Saving Interest IRS

The government wants your savings interest — Banks are mandated to report you to the IRS

Better pay up when you get more than 3 hundredths of a percent interest


I have been following along as some of the new rules proposed in the Build Back Better Plan have been published and discussed.

The new law has not been passed by Congress or signed by the president, but a lot of provisions have been spotlighted. In some cases that resulted in removal from the original version, in some cases it illuminated something that was hidden — at least it was for me.

Did you know (and this is the law already — not proposed)?

Banks and other businesses are required to send you a Form 1099-INT if they pay you $10 or more in interest during the year.

Actually, there is no minimum interest payment you can receive and not have to report it. Banks and anybody else who gives you $10 or more in a year has to issue the form, but any interest you earn has to be reported in your tax return, even if you did not receive the form 1099-INT.

I did not know that my bank informs the IRS that I received $10 in interest — Did you?

Well, the other interesting aspect is: Did they report on you recently or not?

For most Americans it is unlikely. Here is why.

https://www.bankrate.com/banking/savings/average-savings-interest-rates/

As you can see and probably know the actual interest earned on a savings account has pretty much disappeared in the last few years.

When does the automatic reporting rule actually get triggered?

Anybody who follows our website, YouTube channel, or social media postings or has heard me talk about our investment strategy in podcasts knows that I always suggest accumulating about $30,000.00 and then purchasing the first investment property that performs well and gets you onto your journey to your Time Freedom Point.

Let’s just say, for argument’s sake, that you have accumulated this first investment threshold or for some other reason accumulated this amount in your savings account and you did not spend it for a year.

Did your bank report you to the IRS?

Looking at the image above, I can tell you: if your savings account is with

  • Bank of America
  • Wells Fargo
  • US bank
  • Chase Bank or
  • TD bank

The answer is: No — because you did not even make $10 on your $30,000.00 savings. The government still expects you to report any money you received anyway in your taxes because it’s the law.

If your account was with Discover bank or any other bank that paid you 3 hundredths of a percent in interest, you would have exceeded the threshold and probably received a form 1099-INT as well as being reported to the IRS.

Why do they want to know and what’s coming next? One proposal was to report not only your $10 interest on your savings account but any transactions in your bank accounts that exceed $600 per year.

Here is the reasoning:

The Biden administration is actively pushing Congress to require banks to report to the Internal Revenue Service on the account activity of a huge swath of Americans. This unwarranted snooping would be an invasion of privacy, and lawmakers should make sure it doesn’t happen.

Treasury Secretary Janet Yellen and the IRS have asked Congress to mandate banks send along annual inflows and outflows from accounts with at least $600 or $600 worth of transactions.

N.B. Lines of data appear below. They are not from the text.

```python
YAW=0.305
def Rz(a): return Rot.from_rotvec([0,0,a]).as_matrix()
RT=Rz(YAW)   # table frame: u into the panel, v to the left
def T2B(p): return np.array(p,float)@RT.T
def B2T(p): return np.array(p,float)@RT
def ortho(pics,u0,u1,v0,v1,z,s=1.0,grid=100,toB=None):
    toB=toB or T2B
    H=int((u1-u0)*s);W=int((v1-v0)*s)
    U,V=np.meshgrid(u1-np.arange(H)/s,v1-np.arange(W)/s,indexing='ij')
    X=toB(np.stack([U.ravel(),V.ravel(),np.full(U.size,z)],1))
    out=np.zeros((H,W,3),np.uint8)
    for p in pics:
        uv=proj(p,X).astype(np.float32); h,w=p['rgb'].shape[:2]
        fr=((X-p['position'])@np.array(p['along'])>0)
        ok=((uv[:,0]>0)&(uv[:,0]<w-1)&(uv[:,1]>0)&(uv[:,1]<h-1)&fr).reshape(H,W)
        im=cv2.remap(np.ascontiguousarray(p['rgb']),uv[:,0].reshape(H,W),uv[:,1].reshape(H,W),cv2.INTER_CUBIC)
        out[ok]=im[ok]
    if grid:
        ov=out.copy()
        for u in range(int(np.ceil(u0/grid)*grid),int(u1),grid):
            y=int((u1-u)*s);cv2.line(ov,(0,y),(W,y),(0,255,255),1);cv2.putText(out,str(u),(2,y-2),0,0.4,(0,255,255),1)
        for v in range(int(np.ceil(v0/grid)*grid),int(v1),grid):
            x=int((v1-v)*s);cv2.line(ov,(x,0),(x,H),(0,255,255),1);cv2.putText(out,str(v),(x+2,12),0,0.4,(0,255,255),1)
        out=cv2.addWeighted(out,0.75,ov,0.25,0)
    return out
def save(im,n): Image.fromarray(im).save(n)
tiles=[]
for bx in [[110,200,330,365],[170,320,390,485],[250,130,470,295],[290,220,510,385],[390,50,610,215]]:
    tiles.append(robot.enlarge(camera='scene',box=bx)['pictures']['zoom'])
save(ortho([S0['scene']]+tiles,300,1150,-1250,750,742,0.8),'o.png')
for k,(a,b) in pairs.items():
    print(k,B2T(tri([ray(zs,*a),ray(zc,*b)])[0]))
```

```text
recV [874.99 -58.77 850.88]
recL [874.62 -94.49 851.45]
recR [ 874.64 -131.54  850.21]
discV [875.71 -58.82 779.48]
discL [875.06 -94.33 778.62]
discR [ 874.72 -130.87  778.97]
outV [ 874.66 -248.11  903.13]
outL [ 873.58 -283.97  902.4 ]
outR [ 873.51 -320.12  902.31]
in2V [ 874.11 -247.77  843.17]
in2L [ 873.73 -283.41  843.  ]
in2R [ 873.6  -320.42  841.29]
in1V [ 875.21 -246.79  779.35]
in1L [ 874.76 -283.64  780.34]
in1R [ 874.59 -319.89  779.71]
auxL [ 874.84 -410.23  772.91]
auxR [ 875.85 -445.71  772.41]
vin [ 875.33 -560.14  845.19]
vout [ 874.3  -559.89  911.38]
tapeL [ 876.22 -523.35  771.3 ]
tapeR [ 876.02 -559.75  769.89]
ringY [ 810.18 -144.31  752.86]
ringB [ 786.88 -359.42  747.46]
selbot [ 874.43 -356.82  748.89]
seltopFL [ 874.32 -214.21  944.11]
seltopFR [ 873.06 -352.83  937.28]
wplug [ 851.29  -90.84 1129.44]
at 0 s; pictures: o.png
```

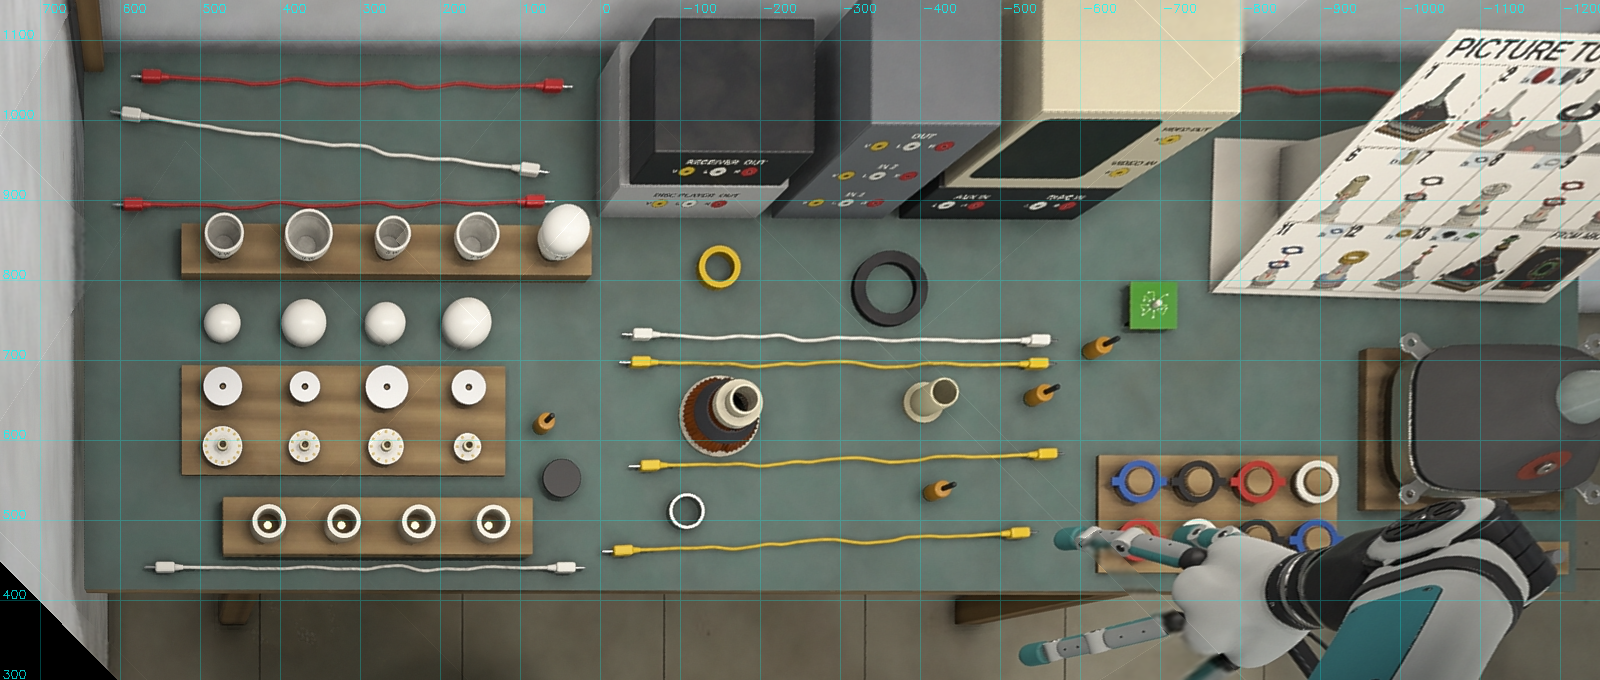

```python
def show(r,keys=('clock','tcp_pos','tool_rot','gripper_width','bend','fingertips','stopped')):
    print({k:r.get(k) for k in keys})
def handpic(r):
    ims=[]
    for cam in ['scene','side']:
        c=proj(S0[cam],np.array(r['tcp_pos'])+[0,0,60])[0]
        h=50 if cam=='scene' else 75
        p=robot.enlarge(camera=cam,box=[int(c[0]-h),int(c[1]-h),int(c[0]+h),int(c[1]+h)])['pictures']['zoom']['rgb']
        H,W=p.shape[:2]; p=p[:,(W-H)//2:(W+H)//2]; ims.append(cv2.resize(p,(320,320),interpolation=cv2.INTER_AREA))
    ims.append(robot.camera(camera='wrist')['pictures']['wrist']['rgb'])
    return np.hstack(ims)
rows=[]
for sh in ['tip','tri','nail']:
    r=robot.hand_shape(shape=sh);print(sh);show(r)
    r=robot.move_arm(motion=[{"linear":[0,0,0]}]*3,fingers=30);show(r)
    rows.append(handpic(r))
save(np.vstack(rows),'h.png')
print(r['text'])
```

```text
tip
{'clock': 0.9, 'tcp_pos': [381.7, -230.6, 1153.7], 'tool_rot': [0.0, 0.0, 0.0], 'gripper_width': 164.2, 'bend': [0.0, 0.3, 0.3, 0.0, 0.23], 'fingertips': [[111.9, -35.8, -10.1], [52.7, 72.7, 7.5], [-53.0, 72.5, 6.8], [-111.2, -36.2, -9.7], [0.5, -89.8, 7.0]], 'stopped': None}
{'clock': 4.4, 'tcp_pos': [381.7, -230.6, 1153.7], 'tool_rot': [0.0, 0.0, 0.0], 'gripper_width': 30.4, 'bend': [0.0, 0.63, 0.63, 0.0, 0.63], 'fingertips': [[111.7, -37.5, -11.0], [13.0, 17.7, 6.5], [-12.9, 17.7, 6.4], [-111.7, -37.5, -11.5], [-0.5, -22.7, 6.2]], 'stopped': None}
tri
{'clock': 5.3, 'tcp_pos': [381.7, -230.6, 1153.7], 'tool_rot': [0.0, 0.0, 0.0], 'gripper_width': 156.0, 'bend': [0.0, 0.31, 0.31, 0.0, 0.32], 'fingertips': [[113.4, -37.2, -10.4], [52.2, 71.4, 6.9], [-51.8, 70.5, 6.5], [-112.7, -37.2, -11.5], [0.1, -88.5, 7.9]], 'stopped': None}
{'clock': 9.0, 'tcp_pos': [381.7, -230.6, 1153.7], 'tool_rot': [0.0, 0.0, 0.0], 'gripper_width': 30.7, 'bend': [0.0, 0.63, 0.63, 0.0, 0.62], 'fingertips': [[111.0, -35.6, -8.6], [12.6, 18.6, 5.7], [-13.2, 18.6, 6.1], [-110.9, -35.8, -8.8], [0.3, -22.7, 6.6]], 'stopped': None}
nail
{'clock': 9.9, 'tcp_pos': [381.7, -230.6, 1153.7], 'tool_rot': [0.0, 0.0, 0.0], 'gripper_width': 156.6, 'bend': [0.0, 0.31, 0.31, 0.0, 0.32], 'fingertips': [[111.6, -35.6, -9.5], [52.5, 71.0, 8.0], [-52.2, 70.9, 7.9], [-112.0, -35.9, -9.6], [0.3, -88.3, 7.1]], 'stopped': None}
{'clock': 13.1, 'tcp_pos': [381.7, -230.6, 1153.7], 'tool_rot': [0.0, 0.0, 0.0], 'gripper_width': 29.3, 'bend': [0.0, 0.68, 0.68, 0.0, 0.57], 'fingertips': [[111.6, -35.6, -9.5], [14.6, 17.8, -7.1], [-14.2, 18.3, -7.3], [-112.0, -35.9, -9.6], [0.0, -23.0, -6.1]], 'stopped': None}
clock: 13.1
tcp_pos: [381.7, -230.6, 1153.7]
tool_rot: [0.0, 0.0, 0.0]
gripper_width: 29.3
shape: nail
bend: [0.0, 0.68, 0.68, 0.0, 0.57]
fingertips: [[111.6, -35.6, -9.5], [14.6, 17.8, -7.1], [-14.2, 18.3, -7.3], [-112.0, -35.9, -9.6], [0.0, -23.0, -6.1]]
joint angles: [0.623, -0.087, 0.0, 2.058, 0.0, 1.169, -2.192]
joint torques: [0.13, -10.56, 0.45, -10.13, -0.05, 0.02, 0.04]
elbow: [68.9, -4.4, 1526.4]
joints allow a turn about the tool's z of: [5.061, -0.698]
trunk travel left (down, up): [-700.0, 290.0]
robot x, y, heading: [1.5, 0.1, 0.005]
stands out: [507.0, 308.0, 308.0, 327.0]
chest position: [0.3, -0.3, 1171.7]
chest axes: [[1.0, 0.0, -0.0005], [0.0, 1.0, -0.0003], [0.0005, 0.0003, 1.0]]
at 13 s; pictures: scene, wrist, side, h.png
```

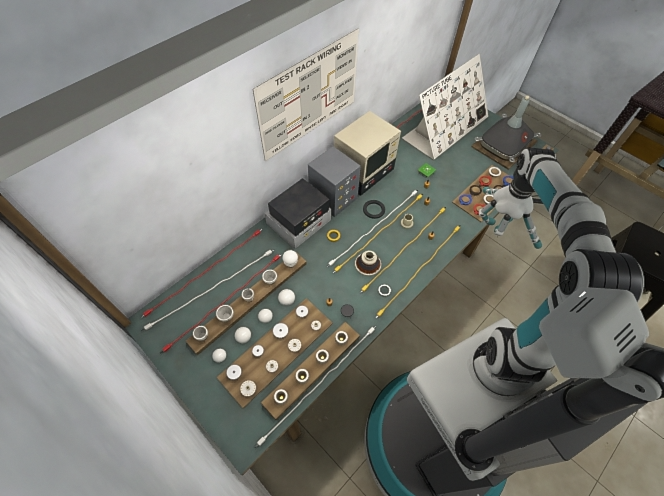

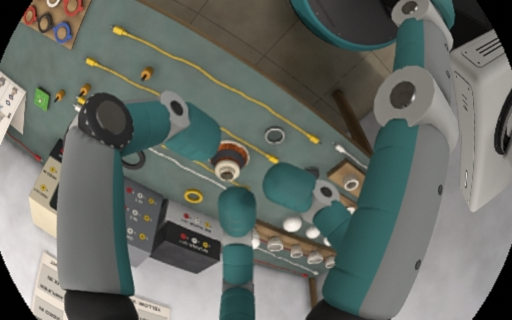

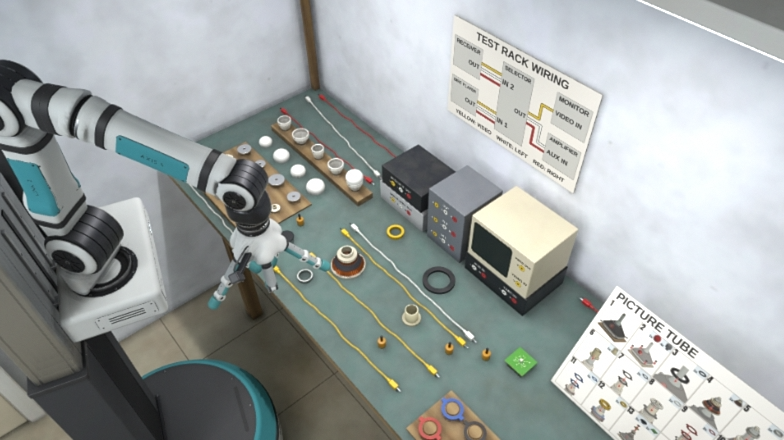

That’s a low bar that would expose the majority of bank accounts to additional scrutiny.

The administration claims this would allow the IRS to conduct audits more efficiently.

In reality, it’s all about the federal government trying to squeeze Americans for additional tax dollars in an effort to fund Democrats’ $3.5 trillion budget wish list. Or as Yellen phrased it in a letter to Congress, the government has “a shortage of necessary funds for key national priorities.” Biden officials estimate this could bring in upwards of $400 billion over a decade.

As you can imagine, this idea did not get a lot of positive feedback. If your kids run a lemonade stand and deposit the gains — all of the $610 they made in a savings account because you want to teach them the value of savings and hard work, your bank will report your kids’ account to the IRS.

That sounds like a dictatorship if you ask me. Not to worry, there is a fix after the first draft caused massive push back, as Bloomberg explains:

Democrats in Congress are considering a plan that would require banks to report accounts with at least $10,000 to the Internal Revenue Service — well above the Biden administration’s proposed $600 threshold — while also exempting some common transactions from the law.

The narrowing of President Joe Biden’s proposal to require financial institutions to report account flows the IRS responds to concerns that the plan would give federal tax collectors information used to single out taxpayers over small amounts of unreported income.

“The idea is to build in guardrails so that people at the lower end are not targeted. This is about people at the upper end,” Neal said in an interview. “We do think we can raise the level of compliance from everybody with more procedural requirements.”

So, “…that people at the lower end are not targeted”. What does that mean?

Let’s say you have a regular job. That’s about 2000 hours per year. If you get $9/hr, well above the federal minimum wage, you will have made $18,000.00. Most people would get that wage deposited into a bank account by the employer and then begin paying for normal living expenses.

If you are at $9/hr or above you are currently considered “upper end”.

That’s where the level for tax cheats starts and where the government needs to know what you do with your money and how to get more of it from you.

Can we avoid this from happening? Probably not.

We will see more and more rules and laws and tax codes that increase the ability to collect more and more of your income in taxes, fees, fines, etc.

The reason is the never-ending printing of more money. Not physically printing on paper, but the creation of more money in the monetary system.

How much — try $1 million per minute.

Photo by Alexander Schimmeck on Unsplash

That’s how much and that’s what the government needs to find new and more creative ways to take more of your money away from you.

What’s the cure?

I think a lot of people have asked that and triggered what’s now known as “The Great Resignation”. Here is what I recommend:

Don’t receive your money from a job. If you follow our passive income investing strategy using residential real estate in well-performing locations around the country, your income will not come from work and you have full control over how to generate it and how to use it.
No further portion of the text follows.